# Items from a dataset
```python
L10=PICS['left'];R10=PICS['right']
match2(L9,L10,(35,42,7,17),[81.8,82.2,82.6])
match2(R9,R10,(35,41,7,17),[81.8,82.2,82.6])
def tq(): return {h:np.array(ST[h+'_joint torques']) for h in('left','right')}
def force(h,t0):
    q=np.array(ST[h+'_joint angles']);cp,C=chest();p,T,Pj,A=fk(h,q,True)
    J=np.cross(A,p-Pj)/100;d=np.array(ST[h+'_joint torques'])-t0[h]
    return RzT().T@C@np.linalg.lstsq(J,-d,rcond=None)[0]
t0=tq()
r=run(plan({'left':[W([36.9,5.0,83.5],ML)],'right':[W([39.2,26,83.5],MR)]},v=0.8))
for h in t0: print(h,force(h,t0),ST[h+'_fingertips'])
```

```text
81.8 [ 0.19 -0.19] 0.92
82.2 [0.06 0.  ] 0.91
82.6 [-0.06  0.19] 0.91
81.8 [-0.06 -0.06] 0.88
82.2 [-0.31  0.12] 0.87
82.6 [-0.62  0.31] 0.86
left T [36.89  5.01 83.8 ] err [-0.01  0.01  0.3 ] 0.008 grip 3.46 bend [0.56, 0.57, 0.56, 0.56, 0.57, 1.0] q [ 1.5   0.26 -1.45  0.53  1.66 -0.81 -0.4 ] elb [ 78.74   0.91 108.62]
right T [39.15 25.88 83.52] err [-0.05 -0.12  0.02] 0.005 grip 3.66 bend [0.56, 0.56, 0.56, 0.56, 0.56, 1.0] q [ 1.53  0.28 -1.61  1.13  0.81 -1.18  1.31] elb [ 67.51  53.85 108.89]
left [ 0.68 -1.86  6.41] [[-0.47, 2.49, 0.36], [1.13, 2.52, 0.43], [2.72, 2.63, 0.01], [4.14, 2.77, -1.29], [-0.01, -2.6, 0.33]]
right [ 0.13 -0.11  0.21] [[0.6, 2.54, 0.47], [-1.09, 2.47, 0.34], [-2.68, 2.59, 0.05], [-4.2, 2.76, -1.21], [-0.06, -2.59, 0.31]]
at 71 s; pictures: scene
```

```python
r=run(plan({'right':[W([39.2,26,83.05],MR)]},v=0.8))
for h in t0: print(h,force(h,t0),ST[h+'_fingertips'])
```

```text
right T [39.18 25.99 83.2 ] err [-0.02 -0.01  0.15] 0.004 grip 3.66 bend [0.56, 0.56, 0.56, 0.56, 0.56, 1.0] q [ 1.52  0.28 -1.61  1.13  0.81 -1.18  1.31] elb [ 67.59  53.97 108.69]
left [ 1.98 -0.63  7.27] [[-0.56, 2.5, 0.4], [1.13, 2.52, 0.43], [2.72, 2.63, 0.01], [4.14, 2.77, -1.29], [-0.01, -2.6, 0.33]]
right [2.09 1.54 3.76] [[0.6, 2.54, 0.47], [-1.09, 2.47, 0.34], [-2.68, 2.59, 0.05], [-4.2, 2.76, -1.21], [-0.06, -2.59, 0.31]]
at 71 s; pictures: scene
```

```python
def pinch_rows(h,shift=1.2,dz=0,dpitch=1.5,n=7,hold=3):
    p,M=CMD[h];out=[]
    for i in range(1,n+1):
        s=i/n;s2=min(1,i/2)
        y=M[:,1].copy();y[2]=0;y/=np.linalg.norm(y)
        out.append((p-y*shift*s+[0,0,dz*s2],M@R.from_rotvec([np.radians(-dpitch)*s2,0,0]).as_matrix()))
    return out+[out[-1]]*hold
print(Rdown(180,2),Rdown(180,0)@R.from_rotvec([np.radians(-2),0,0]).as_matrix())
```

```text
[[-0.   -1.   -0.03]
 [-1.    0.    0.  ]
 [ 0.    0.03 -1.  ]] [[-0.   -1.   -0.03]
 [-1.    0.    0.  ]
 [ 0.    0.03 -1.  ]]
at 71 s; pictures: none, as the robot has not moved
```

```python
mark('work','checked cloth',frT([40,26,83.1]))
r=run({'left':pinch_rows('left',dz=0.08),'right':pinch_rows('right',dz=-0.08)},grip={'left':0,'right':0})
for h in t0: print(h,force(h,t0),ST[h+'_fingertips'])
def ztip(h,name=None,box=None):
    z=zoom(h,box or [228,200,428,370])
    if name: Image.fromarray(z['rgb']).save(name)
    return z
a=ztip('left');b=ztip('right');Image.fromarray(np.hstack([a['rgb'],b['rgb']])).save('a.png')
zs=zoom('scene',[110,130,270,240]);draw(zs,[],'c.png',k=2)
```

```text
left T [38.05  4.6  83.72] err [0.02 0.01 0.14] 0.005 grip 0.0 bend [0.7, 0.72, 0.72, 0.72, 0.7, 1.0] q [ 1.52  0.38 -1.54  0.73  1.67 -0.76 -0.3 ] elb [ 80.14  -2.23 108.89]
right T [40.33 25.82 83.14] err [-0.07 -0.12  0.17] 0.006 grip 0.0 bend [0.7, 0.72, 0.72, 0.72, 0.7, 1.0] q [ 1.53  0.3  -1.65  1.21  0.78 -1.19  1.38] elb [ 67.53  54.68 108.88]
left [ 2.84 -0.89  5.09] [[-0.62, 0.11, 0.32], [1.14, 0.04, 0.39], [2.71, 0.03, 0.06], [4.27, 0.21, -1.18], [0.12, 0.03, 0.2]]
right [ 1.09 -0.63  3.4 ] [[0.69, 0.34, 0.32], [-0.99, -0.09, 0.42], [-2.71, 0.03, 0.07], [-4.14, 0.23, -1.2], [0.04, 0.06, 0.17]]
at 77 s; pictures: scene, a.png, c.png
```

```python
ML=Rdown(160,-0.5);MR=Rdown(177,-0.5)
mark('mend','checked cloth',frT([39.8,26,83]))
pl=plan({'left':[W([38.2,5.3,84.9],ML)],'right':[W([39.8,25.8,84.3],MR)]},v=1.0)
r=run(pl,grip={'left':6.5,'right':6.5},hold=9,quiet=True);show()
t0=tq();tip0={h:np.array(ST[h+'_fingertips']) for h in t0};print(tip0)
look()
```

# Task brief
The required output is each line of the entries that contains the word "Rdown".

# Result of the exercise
print(Rdown(180,2),Rdown(180,0)@R.from_rotvec([np.radians(-2),0,0]).as_matrix())
ML=Rdown(160,-0.5);MR=Rdown(177,-0.5)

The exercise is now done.